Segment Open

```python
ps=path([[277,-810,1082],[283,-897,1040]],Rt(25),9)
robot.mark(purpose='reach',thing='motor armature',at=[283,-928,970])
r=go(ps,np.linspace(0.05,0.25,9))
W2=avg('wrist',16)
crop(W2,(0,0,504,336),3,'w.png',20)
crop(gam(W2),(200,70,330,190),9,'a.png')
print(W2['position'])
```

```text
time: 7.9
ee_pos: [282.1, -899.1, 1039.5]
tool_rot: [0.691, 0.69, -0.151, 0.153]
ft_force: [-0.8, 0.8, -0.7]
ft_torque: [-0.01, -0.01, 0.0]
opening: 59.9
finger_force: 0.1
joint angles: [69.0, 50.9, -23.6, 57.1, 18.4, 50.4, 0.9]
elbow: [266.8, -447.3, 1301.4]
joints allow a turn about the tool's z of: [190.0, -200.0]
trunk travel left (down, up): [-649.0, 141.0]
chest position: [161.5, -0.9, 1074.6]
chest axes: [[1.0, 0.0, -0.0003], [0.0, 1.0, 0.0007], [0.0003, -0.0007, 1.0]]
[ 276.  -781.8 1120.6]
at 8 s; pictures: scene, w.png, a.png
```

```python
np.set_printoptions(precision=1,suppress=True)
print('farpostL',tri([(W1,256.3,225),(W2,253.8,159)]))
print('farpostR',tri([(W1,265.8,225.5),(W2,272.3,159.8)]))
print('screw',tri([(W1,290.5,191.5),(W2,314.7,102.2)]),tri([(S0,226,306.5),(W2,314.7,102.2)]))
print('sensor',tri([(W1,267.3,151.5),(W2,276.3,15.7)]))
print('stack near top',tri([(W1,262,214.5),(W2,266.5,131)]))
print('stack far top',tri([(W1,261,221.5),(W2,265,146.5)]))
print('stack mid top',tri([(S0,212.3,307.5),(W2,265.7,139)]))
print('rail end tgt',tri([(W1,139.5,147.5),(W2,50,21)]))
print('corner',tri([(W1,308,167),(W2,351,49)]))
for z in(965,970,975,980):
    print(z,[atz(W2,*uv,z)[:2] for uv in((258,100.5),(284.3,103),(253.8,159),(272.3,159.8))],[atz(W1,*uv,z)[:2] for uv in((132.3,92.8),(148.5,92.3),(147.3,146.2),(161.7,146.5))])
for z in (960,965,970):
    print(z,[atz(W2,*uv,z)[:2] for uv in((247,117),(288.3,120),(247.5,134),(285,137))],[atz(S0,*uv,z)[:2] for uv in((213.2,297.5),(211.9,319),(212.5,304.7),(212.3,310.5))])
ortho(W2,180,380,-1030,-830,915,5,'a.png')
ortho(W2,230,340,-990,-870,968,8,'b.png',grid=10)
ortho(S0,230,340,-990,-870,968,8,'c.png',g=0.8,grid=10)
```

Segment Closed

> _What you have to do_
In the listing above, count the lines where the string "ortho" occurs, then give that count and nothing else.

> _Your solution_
3